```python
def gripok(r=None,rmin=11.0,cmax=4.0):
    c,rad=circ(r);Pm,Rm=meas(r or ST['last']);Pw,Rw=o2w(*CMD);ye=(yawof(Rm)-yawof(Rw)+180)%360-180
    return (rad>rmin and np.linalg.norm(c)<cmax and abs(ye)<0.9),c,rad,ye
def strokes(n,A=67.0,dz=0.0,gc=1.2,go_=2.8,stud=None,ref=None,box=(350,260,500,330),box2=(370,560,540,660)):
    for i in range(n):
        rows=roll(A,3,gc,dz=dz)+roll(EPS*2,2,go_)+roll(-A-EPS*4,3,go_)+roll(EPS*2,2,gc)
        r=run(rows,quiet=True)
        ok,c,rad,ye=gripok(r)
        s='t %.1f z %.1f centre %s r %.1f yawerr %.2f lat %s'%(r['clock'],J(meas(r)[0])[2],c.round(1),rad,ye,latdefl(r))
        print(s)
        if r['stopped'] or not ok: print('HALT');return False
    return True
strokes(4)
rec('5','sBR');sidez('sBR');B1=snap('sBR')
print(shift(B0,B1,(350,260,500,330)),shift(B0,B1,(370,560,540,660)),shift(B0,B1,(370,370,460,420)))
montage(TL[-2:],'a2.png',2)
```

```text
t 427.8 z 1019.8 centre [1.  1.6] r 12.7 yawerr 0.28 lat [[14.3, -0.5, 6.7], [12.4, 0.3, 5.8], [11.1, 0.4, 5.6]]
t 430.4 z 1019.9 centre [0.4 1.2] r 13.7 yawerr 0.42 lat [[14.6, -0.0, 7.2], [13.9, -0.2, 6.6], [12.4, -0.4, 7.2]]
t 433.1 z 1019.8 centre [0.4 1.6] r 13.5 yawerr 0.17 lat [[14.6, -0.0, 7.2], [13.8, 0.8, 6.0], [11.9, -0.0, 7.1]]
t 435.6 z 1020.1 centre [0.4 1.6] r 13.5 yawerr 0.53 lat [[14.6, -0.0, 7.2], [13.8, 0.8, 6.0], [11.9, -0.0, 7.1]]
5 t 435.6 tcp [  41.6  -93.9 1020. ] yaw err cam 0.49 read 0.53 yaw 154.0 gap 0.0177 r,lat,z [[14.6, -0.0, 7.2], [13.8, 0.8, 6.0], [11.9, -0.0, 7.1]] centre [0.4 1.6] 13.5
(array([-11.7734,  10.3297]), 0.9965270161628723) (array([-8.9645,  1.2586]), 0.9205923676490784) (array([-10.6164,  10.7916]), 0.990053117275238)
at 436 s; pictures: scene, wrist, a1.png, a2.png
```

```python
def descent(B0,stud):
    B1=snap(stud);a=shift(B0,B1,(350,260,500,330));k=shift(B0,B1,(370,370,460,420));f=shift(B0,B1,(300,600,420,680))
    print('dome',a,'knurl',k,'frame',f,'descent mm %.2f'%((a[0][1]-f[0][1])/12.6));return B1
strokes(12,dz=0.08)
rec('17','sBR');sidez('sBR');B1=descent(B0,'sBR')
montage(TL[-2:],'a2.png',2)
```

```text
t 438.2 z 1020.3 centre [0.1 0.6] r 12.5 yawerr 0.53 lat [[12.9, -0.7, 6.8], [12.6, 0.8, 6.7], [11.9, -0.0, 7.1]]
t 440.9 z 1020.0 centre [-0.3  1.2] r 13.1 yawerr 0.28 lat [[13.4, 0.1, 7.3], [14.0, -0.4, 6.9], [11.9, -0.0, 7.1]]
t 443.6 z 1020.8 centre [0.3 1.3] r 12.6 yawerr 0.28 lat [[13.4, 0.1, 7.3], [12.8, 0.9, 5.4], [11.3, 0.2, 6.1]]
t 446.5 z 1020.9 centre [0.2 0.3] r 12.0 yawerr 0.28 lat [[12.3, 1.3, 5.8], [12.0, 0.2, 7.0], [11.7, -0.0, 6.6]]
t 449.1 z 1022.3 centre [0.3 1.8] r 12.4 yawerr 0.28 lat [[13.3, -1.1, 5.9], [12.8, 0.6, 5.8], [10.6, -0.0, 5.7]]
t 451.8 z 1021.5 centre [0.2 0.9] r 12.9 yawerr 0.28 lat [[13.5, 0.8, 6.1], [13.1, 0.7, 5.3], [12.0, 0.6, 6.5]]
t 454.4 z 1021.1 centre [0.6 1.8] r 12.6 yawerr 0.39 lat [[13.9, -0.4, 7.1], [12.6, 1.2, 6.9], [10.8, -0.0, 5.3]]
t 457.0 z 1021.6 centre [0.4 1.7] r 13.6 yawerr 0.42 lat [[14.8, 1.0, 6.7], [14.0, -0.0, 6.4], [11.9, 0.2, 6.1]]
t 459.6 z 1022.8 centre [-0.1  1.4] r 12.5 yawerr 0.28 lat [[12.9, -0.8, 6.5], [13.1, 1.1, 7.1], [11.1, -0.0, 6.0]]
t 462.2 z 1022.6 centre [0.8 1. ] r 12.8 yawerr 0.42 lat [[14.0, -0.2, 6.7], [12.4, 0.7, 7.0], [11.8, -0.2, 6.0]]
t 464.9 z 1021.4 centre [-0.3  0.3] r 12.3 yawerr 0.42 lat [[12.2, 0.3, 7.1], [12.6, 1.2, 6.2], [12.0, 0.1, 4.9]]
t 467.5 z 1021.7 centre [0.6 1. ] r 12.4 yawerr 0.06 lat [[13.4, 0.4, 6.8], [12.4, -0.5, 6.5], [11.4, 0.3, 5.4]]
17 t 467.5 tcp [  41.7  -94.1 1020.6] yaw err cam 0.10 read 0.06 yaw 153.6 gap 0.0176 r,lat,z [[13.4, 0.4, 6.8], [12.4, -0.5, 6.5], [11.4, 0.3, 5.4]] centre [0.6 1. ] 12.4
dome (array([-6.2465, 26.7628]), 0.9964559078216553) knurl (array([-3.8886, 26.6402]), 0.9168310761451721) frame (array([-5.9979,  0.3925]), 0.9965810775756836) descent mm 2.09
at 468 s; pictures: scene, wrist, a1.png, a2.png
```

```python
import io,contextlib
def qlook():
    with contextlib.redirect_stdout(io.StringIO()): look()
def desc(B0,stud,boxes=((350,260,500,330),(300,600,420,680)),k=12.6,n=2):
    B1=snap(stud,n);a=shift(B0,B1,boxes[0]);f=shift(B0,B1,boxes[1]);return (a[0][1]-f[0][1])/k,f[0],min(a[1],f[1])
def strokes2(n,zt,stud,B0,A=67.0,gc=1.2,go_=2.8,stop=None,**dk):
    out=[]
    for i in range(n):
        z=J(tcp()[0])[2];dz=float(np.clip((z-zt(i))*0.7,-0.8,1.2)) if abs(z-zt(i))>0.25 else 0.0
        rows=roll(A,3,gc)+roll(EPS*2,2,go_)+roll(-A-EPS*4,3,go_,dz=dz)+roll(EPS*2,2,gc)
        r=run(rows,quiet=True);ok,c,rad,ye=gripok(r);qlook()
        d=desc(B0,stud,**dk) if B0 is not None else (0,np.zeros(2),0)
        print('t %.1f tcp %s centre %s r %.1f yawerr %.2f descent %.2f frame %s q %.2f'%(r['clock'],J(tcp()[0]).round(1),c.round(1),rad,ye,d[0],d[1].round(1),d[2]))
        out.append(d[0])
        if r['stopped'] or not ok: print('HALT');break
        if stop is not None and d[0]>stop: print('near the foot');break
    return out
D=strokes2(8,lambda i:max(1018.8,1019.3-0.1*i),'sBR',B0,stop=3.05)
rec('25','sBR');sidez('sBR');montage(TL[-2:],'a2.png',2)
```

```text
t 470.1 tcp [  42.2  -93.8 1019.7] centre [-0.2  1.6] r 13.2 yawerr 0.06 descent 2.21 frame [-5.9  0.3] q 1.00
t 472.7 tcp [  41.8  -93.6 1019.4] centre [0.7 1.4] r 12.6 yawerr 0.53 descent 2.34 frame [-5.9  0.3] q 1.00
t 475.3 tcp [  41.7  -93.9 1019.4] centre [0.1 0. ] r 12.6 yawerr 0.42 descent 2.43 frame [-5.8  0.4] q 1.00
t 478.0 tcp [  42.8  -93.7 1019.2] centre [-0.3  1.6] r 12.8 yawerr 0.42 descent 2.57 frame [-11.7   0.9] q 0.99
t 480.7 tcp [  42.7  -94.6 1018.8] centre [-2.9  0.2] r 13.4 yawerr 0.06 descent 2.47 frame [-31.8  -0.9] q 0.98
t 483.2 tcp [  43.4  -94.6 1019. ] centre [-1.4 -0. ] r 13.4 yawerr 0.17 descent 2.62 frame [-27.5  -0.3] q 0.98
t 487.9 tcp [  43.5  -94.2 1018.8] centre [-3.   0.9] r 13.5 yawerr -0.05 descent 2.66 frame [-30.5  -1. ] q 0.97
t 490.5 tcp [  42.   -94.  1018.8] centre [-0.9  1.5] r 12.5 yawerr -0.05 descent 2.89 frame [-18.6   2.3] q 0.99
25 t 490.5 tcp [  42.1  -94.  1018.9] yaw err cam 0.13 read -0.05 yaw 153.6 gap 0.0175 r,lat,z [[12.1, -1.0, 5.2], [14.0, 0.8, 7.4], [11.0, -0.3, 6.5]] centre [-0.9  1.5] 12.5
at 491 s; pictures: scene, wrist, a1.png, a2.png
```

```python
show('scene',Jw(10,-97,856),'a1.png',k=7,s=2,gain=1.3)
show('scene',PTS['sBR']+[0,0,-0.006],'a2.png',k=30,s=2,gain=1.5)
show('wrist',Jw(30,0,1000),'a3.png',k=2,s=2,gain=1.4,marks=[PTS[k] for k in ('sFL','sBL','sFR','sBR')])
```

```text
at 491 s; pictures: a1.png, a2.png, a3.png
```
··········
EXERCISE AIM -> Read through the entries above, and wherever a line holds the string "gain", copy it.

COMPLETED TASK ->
show('scene',Jw(10,-97,856),'a1.png',k=7,s=2,gain=1.3)
show('scene',PTS['sBR']+[0,0,-0.006],'a2.png',k=30,s=2,gain=1.5)
show('wrist',Jw(30,0,1000),'a3.png',k=2,s=2,gain=1.4,marks=[PTS[k] for k in ('sFL','sBL','sFR','sBR')])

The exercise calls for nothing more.